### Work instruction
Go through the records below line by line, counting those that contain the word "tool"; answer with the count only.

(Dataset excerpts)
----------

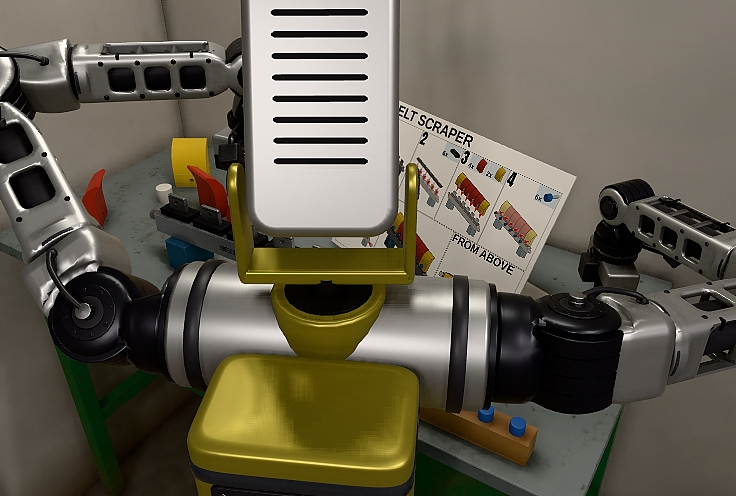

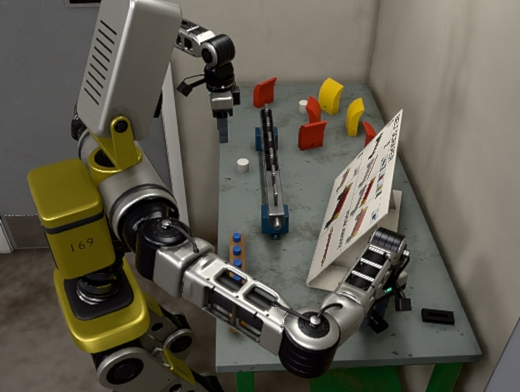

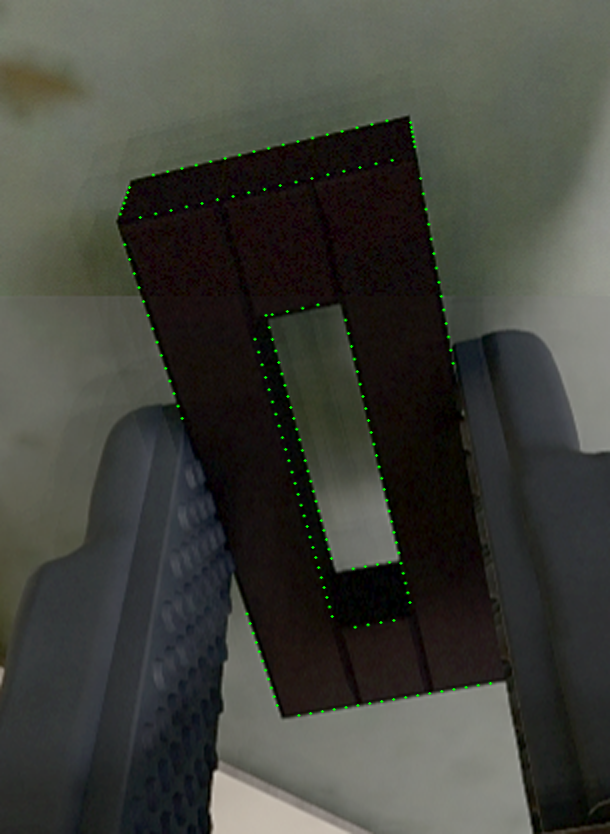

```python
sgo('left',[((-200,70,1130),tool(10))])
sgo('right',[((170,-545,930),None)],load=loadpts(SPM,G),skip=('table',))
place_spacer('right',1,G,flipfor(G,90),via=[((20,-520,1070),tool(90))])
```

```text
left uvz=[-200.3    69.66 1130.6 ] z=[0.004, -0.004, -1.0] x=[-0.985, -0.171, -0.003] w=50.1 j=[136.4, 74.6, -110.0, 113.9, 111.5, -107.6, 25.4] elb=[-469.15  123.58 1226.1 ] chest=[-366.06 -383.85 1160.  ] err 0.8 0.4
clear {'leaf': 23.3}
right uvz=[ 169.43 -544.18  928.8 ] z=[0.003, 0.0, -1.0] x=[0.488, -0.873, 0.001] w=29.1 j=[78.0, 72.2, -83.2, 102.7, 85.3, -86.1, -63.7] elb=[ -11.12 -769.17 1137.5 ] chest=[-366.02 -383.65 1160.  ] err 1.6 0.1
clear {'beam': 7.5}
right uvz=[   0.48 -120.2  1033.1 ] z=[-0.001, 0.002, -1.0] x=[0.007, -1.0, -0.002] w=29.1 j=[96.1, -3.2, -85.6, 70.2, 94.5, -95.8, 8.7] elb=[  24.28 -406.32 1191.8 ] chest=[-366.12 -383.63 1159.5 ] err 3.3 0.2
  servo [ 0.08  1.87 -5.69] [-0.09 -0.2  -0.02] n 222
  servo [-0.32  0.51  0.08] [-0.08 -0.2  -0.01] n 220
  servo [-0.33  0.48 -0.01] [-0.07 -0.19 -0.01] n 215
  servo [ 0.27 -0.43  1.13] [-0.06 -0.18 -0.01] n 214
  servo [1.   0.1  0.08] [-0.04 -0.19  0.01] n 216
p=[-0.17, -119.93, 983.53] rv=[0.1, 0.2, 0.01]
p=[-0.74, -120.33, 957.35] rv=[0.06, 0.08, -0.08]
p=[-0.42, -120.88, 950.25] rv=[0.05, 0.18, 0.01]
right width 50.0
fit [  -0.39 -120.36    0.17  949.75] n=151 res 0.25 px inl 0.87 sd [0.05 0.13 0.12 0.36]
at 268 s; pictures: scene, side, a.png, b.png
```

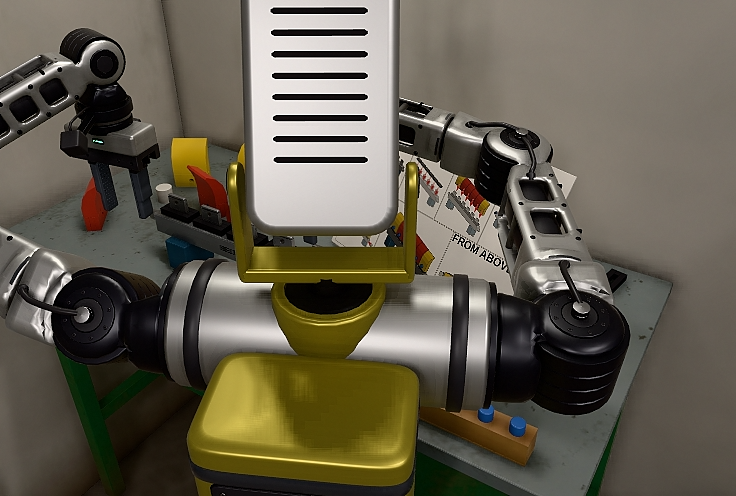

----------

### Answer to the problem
2